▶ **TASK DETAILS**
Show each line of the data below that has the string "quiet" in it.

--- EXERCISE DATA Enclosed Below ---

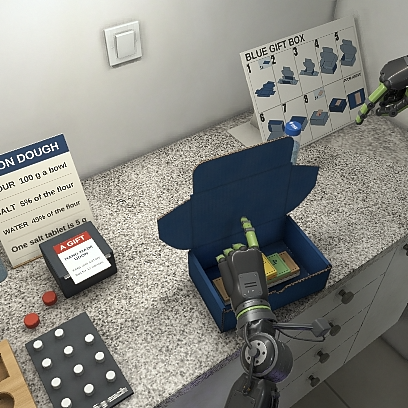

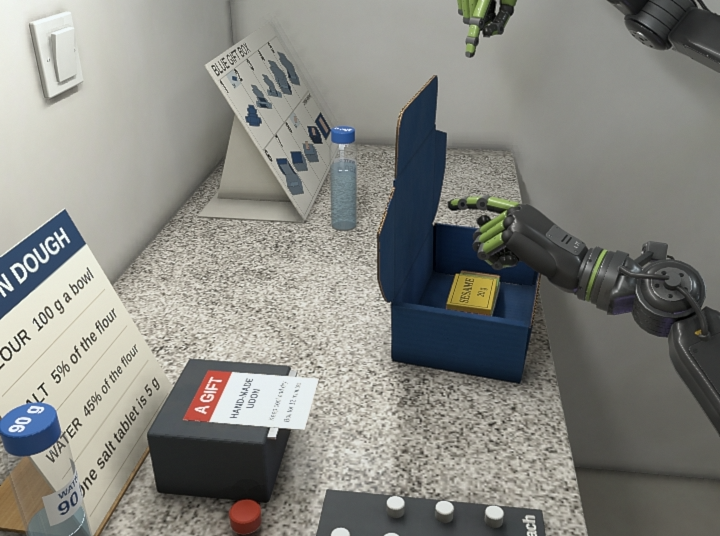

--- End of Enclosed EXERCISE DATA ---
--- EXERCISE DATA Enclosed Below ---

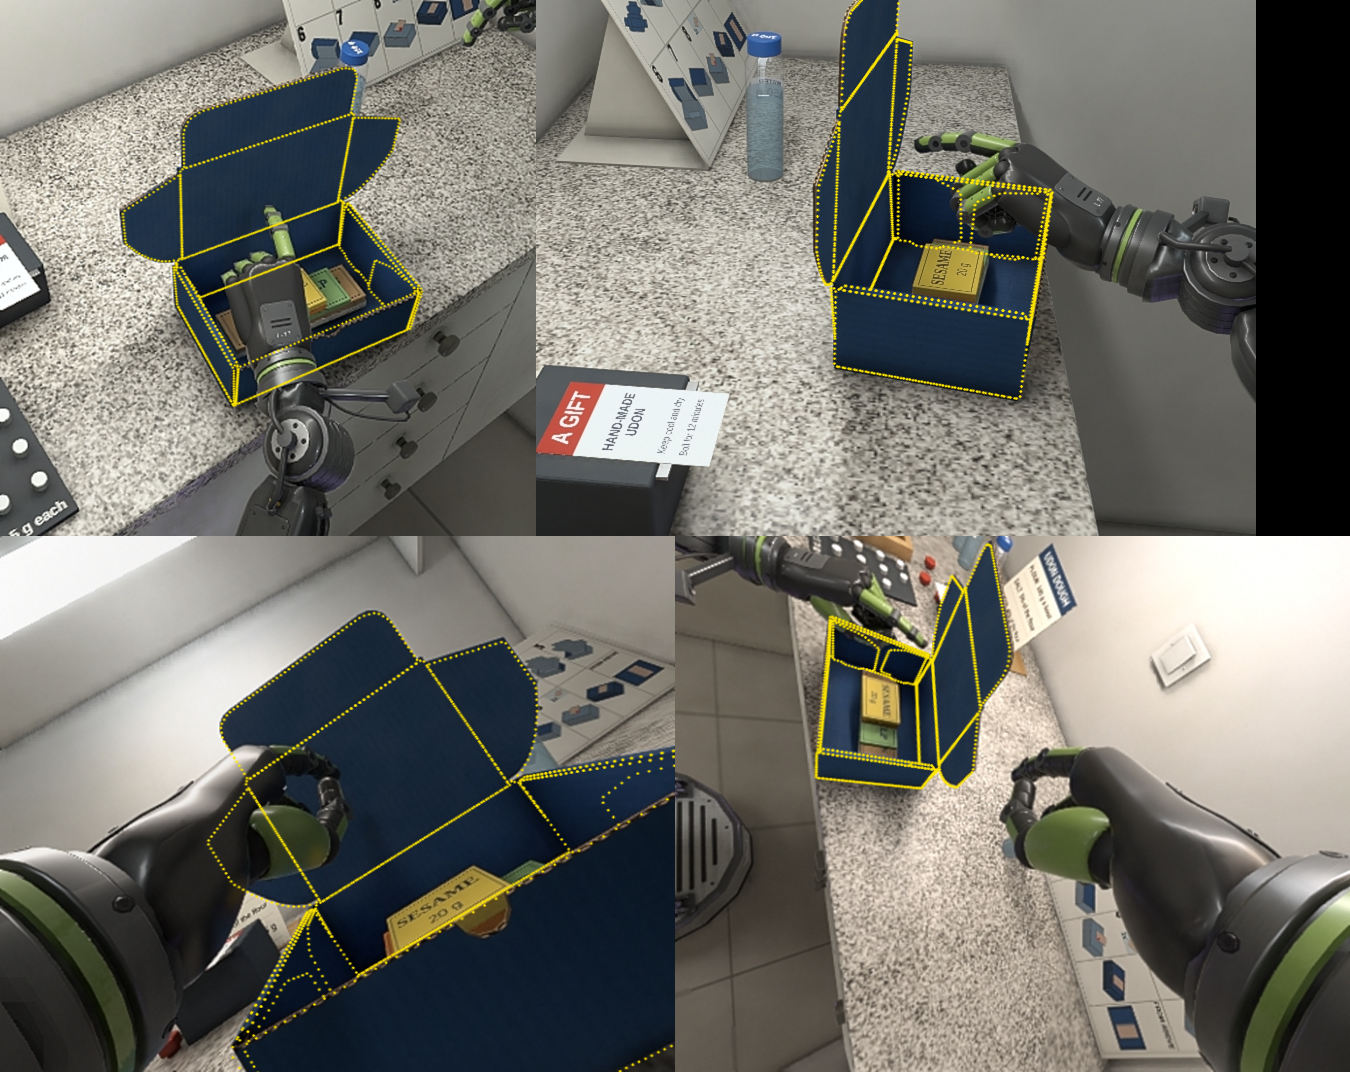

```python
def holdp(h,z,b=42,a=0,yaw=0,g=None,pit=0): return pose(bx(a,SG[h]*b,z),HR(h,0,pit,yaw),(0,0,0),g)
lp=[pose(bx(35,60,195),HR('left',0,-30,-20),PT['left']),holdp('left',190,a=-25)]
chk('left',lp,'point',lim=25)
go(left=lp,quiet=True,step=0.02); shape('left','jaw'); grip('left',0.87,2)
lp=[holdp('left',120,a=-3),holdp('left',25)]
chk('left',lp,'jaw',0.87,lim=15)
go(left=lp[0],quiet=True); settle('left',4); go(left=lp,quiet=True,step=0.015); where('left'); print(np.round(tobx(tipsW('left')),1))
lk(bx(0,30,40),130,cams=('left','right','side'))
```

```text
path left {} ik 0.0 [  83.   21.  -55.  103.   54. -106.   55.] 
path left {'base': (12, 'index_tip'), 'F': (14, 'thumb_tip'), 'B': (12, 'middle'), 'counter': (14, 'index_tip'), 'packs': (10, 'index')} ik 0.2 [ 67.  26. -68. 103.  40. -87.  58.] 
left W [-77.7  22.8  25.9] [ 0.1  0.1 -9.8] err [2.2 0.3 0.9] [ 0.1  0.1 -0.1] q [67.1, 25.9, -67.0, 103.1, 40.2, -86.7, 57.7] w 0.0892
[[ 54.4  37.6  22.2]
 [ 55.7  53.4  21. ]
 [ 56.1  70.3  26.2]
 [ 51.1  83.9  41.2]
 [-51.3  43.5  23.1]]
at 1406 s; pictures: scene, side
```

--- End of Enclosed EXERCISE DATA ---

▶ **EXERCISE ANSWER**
go(left=lp,quiet=True,step=0.02); shape('left','jaw'); grip('left',0.87,2)
go(left=lp[0],quiet=True); settle('left',4); go(left=lp,quiet=True,step=0.015); where('left'); print(np.round(tobx(tipsW('left')),1))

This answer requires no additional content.